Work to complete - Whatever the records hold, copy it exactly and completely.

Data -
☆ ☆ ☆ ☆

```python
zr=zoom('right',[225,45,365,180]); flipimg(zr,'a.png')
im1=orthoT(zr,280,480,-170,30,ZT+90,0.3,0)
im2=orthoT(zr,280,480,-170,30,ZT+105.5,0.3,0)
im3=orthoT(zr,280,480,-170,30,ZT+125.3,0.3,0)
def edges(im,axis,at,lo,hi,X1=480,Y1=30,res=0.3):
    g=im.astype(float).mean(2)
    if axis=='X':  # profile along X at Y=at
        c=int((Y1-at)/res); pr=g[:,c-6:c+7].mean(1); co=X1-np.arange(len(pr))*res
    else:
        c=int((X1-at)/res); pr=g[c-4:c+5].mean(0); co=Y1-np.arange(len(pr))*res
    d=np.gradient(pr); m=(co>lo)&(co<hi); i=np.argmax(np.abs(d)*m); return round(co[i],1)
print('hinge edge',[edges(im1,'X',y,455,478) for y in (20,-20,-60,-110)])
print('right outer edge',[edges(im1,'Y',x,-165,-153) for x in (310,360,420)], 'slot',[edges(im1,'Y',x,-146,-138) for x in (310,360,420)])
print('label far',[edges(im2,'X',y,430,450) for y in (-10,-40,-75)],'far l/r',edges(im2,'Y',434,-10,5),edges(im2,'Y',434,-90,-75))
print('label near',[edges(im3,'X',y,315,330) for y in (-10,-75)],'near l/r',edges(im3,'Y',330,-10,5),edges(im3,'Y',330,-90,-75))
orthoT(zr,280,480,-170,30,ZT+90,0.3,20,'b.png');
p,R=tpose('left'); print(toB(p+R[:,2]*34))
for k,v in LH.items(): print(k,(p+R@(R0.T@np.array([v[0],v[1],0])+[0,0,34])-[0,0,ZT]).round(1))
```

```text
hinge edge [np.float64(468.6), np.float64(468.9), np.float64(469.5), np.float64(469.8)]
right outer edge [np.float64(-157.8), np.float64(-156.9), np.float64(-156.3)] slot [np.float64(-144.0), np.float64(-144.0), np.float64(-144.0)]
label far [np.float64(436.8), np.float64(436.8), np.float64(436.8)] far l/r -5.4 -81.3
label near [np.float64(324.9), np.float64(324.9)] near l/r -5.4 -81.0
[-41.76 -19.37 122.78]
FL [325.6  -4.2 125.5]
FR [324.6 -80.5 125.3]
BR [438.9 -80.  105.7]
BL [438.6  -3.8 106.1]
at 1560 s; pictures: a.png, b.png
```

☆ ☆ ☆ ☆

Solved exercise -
```python
zr=zoom('right',[225,45,365,180]); flipimg(zr,'a.png')
im1=orthoT(zr,280,480,-170,30,ZT+90,0.3,0)
im2=orthoT(zr,280,480,-170,30,ZT+105.5,0.3,0)
im3=orthoT(zr,280,480,-170,30,ZT+125.3,0.3,0)
def edges(im,axis,at,lo,hi,X1=480,Y1=30,res=0.3):
    g=im.astype(float).mean(2)
    if axis=='X':  # profile along X at Y=at
        c=int((Y1-at)/res); pr=g[:,c-6:c+7].mean(1); co=X1-np.arange(len(pr))*res
    else:
        c=int((X1-at)/res); pr=g[c-4:c+5].mean(0); co=Y1-np.arange(len(pr))*res
    d=np.gradient(pr); m=(co>lo)&(co<hi); i=np.argmax(np.abs(d)*m); return round(co[i],1)
print('hinge edge',[edges(im1,'X',y,455,478) for y in (20,-20,-60,-110)])
print('right outer edge',[edges(im1,'Y',x,-165,-153) for x in (310,360,420)], 'slot',[edges(im1,'Y',x,-146,-138) for x in (310,360,420)])
print('label far',[edges(im2,'X',y,430,450) for y in (-10,-40,-75)],'far l/r',edges(im2,'Y',434,-10,5),edges(im2,'Y',434,-90,-75))
print('label near',[edges(im3,'X',y,315,330) for y in (-10,-75)],'near l/r',edges(im3,'Y',330,-10,5),edges(im3,'Y',330,-90,-75))
orthoT(zr,280,480,-170,30,ZT+90,0.3,20,'b.png');
p,R=tpose('left'); print(toB(p+R[:,2]*34))
for k,v in LH.items(): print(k,(p+R@(R0.T@np.array([v[0],v[1],0])+[0,0,34])-[0,0,ZT]).round(1))
```

```text
hinge edge [np.float64(468.6), np.float64(468.9), np.float64(469.5), np.float64(469.8)]
right outer edge [np.float64(-157.8), np.float64(-156.9), np.float64(-156.3)] slot [np.float64(-144.0), np.float64(-144.0), np.float64(-144.0)]
label far [np.float64(436.8), np.float64(436.8), np.float64(436.8)] far l/r -5.4 -81.3
label near [np.float64(324.9), np.float64(324.9)] near l/r -5.4 -81.0
[-41.76 -19.37 122.78]
FL [325.6  -4.2 125.5]
FR [324.6 -80.5 125.3]
BR [438.9 -80.  105.7]
BL [438.6  -3.8 106.1]
at 1560 s; pictures: a.png, b.png
```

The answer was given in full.